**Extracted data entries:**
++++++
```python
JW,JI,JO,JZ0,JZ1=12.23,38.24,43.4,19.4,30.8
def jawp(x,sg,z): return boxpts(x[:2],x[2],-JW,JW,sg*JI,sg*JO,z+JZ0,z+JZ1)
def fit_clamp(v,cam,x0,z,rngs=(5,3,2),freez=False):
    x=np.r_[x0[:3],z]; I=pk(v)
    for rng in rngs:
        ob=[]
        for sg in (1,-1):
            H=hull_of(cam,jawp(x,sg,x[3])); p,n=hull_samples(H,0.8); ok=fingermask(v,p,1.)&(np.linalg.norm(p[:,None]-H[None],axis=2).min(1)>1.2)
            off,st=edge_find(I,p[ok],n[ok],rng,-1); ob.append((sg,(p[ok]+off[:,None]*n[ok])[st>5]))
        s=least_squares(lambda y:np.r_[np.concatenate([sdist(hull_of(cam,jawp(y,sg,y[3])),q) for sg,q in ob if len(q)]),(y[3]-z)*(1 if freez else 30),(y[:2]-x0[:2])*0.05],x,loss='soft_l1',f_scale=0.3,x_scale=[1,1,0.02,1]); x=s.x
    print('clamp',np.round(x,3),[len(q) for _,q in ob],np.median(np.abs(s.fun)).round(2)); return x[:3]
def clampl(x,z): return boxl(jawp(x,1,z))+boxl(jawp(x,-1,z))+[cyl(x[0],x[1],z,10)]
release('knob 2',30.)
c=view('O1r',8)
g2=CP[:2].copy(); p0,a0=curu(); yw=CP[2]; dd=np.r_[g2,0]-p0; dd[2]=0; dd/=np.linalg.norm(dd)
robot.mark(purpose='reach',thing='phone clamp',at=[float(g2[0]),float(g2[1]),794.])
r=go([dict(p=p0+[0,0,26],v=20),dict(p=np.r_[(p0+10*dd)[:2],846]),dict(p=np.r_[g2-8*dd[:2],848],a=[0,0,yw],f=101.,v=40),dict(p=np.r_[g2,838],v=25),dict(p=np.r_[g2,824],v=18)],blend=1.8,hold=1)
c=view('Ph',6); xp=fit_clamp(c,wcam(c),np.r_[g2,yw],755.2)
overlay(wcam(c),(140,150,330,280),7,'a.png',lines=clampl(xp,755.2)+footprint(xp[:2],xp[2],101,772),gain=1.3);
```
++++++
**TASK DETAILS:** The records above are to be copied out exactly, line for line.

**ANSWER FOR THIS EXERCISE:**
```python
JW,JI,JO,JZ0,JZ1=12.23,38.24,43.4,19.4,30.8
def jawp(x,sg,z): return boxpts(x[:2],x[2],-JW,JW,sg*JI,sg*JO,z+JZ0,z+JZ1)
def fit_clamp(v,cam,x0,z,rngs=(5,3,2),freez=False):
    x=np.r_[x0[:3],z]; I=pk(v)
    for rng in rngs:
        ob=[]
        for sg in (1,-1):
            H=hull_of(cam,jawp(x,sg,x[3])); p,n=hull_samples(H,0.8); ok=fingermask(v,p,1.)&(np.linalg.norm(p[:,None]-H[None],axis=2).min(1)>1.2)
            off,st=edge_find(I,p[ok],n[ok],rng,-1); ob.append((sg,(p[ok]+off[:,None]*n[ok])[st>5]))
        s=least_squares(lambda y:np.r_[np.concatenate([sdist(hull_of(cam,jawp(y,sg,y[3])),q) for sg,q in ob if len(q)]),(y[3]-z)*(1 if freez else 30),(y[:2]-x0[:2])*0.05],x,loss='soft_l1',f_scale=0.3,x_scale=[1,1,0.02,1]); x=s.x
    print('clamp',np.round(x,3),[len(q) for _,q in ob],np.median(np.abs(s.fun)).round(2)); return x[:3]
def clampl(x,z): return boxl(jawp(x,1,z))+boxl(jawp(x,-1,z))+[cyl(x[0],x[1],z,10)]
release('knob 2',30.)
c=view('O1r',8)
g2=CP[:2].copy(); p0,a0=curu(); yw=CP[2]; dd=np.r_[g2,0]-p0; dd[2]=0; dd/=np.linalg.norm(dd)
robot.mark(purpose='reach',thing='phone clamp',at=[float(g2[0]),float(g2[1]),794.])
r=go([dict(p=p0+[0,0,26],v=20),dict(p=np.r_[(p0+10*dd)[:2],846]),dict(p=np.r_[g2-8*dd[:2],848],a=[0,0,yw],f=101.,v=40),dict(p=np.r_[g2,838],v=25),dict(p=np.r_[g2,824],v=18)],blend=1.8,hold=1)
c=view('Ph',6); xp=fit_clamp(c,wcam(c),np.r_[g2,yw],755.2)
overlay(wcam(c),(140,150,330,280),7,'a.png',lines=clampl(xp,755.2)+footprint(xp[:2],xp[2],101,772),gain=1.3);
```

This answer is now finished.